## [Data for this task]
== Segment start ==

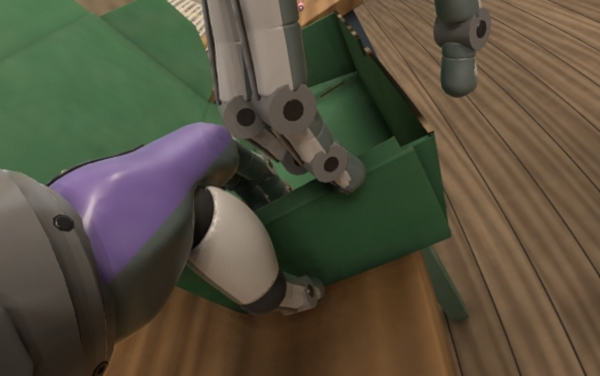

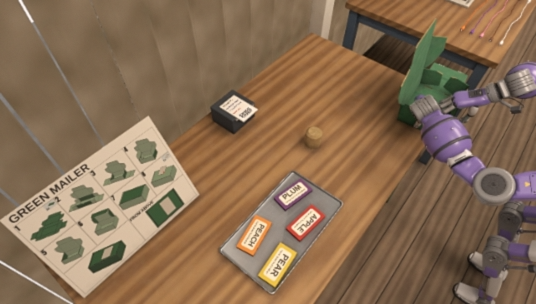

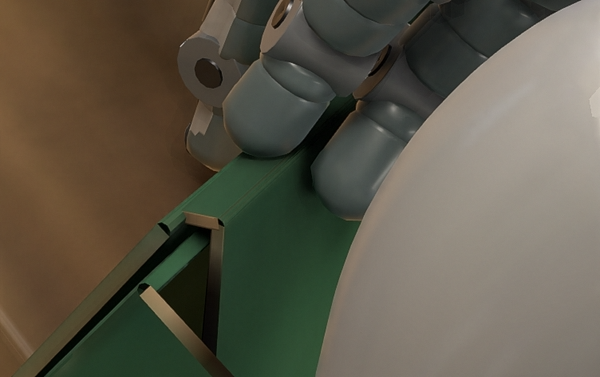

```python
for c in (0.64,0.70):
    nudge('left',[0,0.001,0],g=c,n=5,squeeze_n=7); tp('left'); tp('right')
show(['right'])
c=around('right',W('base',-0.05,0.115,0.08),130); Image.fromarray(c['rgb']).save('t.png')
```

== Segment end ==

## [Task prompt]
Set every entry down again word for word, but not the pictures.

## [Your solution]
```python
for c in (0.64,0.70):
    nudge('left',[0,0.001,0],g=c,n=5,squeeze_n=7); tp('left'); tp('right')
show(['right'])
c=around('right',W('base',-0.05,0.115,0.08),130); Image.fromarray(c['rgb']).save('t.png')
```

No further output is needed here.